The Motley Fool· 2025-08-23 22:00
Core Viewpoint - Palantir Technologies has experienced significant stock price volatility, with a notable decline of nearly 20% from its all-time highs, and an analyst suggests a potential further drop to a price target of $45, indicating a 70% decrease from current levels [1][2]. Group 1: Company Performance - Palantir has established itself as a leader in the practical deployment of AI, providing platforms that process large data streams and deliver actionable insights [4]. - The company serves two major client bases: government and commercial sectors, with government revenue rising 49% to $553 million and commercial revenue increasing 47% to $451 million in the second quarter [5][6]. - Palantir is highly profitable, converting 33% of its $1 billion in revenue into net income, showcasing strong financial health [6]. Group 2: Valuation Concerns - Despite impressive growth, Palantir's stock has seen a dramatic valuation increase, trading at 115 times sales and 241 times forward earnings, which raises concerns about overvaluation [9]. - The stock has risen over 2,300% since 2023, while revenue has only increased by 80%, indicating a significant mismatch between stock price and revenue growth [8]. - Comparatively, Nvidia, a leader in AI, has never traded at more than 50 times sales or forward earnings, suggesting Palantir's current valuation is excessively high [11][13]. Group 3: Market Outlook - The market appears to have priced in substantial future growth for Palantir, but the current stock price may not reflect a reasonable valuation based on its growth trajectory [15]. - While there is optimism about Palantir's future success, the stock is considered one to avoid until it reaches a more reasonable price level [15].
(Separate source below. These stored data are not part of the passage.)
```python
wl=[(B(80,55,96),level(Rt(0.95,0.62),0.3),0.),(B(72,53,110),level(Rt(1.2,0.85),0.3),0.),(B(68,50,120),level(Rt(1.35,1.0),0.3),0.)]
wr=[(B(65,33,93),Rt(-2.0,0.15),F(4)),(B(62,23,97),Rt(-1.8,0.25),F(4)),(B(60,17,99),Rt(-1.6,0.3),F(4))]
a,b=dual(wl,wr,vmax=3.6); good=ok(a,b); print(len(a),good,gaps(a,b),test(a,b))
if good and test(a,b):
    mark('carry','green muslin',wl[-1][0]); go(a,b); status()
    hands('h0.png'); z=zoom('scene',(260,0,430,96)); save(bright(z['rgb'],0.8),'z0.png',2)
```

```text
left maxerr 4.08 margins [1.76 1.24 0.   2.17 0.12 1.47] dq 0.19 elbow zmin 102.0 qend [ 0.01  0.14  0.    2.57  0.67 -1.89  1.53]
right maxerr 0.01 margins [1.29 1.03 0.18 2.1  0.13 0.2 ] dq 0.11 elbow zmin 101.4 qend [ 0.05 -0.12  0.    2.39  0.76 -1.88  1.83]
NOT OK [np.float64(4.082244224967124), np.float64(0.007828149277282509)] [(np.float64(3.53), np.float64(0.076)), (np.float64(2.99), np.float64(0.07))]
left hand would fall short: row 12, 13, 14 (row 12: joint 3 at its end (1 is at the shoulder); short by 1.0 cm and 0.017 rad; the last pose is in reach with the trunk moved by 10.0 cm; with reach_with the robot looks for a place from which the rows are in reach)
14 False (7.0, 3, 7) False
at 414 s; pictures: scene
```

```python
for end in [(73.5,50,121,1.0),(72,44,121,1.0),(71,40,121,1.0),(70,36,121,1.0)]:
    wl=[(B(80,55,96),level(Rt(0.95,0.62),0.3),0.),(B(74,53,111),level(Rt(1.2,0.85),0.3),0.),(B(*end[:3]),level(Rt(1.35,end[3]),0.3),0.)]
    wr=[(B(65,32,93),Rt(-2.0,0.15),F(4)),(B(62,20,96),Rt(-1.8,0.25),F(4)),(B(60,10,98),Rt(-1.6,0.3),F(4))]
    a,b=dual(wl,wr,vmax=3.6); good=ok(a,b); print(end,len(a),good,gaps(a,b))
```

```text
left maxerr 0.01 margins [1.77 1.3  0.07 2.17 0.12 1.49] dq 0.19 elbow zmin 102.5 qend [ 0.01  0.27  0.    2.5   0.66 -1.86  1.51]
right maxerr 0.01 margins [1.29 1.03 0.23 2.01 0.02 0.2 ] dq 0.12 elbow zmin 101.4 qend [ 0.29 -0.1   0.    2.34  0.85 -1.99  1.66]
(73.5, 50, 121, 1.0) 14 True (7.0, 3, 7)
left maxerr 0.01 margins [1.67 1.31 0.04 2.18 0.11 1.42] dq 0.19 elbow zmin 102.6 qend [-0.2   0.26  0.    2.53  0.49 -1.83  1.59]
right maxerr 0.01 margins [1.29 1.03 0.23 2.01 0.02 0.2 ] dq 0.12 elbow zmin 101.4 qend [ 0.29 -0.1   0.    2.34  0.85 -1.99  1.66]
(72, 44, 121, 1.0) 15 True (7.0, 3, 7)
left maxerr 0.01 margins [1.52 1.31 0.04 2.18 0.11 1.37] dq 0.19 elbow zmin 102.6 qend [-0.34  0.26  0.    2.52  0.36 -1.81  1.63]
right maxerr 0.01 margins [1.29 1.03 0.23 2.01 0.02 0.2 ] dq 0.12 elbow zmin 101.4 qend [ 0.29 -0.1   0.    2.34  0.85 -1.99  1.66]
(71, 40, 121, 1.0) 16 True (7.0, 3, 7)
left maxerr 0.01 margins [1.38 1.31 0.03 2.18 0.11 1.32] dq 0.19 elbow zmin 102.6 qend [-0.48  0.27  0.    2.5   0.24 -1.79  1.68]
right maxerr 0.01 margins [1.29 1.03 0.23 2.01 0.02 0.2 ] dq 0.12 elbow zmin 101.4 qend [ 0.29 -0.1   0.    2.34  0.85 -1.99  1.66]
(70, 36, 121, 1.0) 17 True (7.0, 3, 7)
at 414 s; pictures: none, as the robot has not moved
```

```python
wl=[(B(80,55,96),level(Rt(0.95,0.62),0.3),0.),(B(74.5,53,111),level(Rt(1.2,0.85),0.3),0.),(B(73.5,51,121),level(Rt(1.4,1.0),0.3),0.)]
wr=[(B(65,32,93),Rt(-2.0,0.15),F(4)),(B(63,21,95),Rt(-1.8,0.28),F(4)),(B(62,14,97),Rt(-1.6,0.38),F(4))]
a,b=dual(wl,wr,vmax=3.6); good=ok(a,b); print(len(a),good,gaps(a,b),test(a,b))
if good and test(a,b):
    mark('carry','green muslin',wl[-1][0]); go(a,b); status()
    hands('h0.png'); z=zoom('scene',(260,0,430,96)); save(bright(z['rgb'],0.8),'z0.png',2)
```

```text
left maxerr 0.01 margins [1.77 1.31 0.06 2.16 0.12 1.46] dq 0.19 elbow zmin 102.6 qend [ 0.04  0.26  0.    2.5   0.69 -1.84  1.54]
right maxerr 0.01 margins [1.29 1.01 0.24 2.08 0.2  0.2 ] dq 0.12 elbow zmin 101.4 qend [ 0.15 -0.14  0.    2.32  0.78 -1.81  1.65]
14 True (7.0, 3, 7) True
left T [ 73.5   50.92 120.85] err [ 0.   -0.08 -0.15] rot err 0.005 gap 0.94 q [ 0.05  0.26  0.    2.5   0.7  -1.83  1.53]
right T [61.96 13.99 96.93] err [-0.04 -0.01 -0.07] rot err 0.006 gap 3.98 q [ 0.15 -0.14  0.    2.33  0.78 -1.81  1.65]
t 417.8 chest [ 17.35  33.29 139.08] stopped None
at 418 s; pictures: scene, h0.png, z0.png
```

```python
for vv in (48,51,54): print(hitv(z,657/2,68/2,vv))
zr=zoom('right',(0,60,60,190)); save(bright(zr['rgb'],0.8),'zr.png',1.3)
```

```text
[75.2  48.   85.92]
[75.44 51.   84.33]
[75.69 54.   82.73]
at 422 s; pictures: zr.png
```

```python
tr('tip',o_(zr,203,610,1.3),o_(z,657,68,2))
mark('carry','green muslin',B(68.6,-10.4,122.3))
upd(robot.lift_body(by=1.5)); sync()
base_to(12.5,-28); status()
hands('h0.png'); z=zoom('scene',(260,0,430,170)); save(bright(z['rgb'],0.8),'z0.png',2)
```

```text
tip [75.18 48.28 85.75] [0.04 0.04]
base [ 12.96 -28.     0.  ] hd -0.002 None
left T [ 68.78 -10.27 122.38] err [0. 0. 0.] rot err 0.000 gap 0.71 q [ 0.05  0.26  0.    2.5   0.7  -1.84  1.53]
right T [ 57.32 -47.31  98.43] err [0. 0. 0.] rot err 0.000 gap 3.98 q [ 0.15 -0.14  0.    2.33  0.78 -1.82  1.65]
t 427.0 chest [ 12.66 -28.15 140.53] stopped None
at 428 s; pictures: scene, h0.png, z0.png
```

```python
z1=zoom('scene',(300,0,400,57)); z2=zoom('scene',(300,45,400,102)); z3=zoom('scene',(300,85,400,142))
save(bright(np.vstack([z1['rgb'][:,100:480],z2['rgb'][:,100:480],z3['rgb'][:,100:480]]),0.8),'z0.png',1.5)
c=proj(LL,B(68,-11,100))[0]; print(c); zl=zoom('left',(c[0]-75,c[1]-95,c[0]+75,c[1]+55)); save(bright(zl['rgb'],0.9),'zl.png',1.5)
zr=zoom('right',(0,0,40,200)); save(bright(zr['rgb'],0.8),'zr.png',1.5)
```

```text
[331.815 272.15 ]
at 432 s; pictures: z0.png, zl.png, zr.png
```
Palantir Stock Down 20%. May Fall 74% More As AI's Payoff Stays Low
Forbes· 2025-08-20 18:50
Core Viewpoint - Palantir Technologies has experienced a significant stock decline of 20% from its peak of $190 per share, despite a strong second quarter performance that exceeded expectations and a bullish outlook for future growth [2][3][5]. Financial Performance - In the second quarter, Palantir's revenue increased by 48% to $1 billion, surpassing the LSEG consensus by $60 million, while net income soared by 144% to $327 million, resulting in a net margin of 32.6% [6]. - The company provided guidance for the third quarter with an estimated revenue range, the midpoint being $1.085 billion, which is $102 million above analyst consensus [7]. Market Position and Challenges - Palantir's total contract value grew by 140% to $2.27 billion, with a notable $10 billion contract signed with the U.S. Army [7]. - The company faces challenges in expanding its customer base due to its cultural roots in defense and intelligence sectors, which may deter enterprises from adopting its platform in favor of competitors like Microsoft and Databricks [3][4]. Valuation Concerns - A short seller has labeled Palantir as 74% overvalued, with analysts divided on the stock's prospects [8][10]. - Citron Research suggests that if Palantir were to trade at the same price-to-revenue multiple as OpenAI, its stock would be valued around $40, indicating a significant disconnect from fundamentals [12][13]. Insider Activity - CEO Alex Karp has sold over $2 billion worth of stock in 2024 and 2025, representing 21% of his total holdings, which may contribute to investor nervousness [14]. AI Integration Issues - Despite substantial investments in generative AI, a report from MIT indicates that 95% of organizations are seeing no return on their AI investments, raising concerns about the future demand for Palantir's services [16][17]. - The integration of AI into enterprises remains a challenge, with only 5% of AI pilots generating significant value, which could impact Palantir's growth if companies reduce their AI investments [17][18].